Unlike Harm’s Way, which more or less hands you Achievements on a silver Achievement platter, the 12 in Doritos Crash Course do require commitment. As of this post, I’ve gotten three:


That’s Gotta Hurt (10G): Got smashed by 3 hammers in a row


Roadrunner (10G): Run at top speed when you’re about to wipe out


American Hero (20G): Finished the USA Levels

Hero of the Americas is right! Hope to get some more Achievements tonight. A few require your avatar to do some silly in-game tasks; these are easy things like swinging back and forth on a rope X number of times, but they definitely slow you down and then your chances at the gold medal disappear. So I will save ’em for later.

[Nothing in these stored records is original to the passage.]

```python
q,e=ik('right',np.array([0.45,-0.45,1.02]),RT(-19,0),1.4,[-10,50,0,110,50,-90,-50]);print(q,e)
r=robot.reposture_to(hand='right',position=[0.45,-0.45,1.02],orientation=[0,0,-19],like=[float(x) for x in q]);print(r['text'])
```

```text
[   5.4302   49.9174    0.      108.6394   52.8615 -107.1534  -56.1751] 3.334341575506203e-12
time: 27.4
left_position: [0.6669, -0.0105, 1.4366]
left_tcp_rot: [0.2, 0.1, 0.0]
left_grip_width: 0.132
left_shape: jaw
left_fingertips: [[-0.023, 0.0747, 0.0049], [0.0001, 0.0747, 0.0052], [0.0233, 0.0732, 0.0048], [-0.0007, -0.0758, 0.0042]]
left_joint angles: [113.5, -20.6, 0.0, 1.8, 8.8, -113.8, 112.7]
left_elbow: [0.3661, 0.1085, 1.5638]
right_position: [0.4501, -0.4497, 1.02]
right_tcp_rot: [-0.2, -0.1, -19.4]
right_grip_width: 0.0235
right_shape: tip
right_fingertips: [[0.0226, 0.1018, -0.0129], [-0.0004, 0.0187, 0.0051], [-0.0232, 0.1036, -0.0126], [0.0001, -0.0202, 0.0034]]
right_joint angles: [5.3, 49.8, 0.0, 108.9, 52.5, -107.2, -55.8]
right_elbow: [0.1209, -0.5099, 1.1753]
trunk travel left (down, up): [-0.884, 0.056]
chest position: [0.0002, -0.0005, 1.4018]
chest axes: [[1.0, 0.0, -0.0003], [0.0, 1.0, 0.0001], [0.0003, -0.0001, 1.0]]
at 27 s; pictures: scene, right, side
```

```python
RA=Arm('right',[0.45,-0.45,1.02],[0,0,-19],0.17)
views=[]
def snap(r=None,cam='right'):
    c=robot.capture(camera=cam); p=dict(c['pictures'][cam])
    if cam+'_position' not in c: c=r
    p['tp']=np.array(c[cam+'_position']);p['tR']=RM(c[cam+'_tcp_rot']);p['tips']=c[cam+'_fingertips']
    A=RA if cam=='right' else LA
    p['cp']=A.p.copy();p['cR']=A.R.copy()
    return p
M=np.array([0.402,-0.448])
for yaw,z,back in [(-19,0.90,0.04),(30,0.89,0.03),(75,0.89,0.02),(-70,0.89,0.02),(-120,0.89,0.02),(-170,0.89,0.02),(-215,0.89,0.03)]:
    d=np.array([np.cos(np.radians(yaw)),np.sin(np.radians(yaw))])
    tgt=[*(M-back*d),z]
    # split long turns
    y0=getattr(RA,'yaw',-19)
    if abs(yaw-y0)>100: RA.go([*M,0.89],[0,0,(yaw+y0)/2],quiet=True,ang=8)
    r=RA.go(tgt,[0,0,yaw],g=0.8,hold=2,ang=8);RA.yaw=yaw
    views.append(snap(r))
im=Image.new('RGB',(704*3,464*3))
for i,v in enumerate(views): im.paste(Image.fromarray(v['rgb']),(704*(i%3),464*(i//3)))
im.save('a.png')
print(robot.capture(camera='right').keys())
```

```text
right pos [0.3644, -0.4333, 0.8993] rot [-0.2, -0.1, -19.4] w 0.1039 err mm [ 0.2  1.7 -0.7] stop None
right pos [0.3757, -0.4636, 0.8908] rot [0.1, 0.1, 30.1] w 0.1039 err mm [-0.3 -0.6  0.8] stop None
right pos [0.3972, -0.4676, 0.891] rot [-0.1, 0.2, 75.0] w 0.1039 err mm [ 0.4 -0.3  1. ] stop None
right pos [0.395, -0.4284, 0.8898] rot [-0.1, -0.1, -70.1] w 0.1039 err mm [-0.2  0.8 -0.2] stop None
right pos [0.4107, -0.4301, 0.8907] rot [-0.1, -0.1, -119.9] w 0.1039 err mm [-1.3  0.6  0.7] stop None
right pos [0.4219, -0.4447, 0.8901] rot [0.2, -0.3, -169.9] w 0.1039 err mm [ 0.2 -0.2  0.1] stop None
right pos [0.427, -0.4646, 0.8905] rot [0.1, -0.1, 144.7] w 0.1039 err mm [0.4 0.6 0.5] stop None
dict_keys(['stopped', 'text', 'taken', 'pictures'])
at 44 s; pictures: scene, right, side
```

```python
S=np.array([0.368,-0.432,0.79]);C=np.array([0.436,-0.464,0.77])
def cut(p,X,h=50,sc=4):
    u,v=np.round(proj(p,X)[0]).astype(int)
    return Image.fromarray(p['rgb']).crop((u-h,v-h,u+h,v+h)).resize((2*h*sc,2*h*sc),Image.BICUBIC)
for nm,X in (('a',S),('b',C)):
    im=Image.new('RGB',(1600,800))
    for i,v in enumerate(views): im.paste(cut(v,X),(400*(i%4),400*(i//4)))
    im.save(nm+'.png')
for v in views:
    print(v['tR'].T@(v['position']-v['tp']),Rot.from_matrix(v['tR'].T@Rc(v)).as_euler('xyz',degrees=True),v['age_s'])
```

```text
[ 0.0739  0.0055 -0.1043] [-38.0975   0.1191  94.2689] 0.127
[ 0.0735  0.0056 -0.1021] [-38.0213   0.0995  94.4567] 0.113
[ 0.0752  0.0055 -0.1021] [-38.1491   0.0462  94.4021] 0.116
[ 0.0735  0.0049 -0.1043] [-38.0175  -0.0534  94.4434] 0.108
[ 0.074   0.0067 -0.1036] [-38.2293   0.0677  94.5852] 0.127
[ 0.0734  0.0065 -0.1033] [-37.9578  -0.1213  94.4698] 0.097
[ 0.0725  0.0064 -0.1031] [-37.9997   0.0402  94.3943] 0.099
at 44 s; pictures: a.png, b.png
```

Played a round online against some Xboxers, as well as raced against Tara’s avatar via local multiplayer. It’s a surprisingly well done game, with the constant threat of failure on every jump, swing, float, and bounce always overhead, and the controls are really tight. One doesn’t need supreme platforming skills, but if you really struggled with ‘Splosion Man then this might not be for you. But you should still get it anyways. Why? The game is FREE, packed with Achievements, too. So, yeah. Download it and have fun watching yourself getting smacked into the TV’s screen or doing a little dance–the avatar animations are the best use of avatars so far.

On a more personal note, I don’t really like Doritos chips. Not since that day way back in 2008 that I got violently ill after having some ranch-flavored ones with my lunch. I’ve vowed to never eat ’em again ever since…so when I say this is the most fun I’ve had with Doritos in a long time, I really do mean it!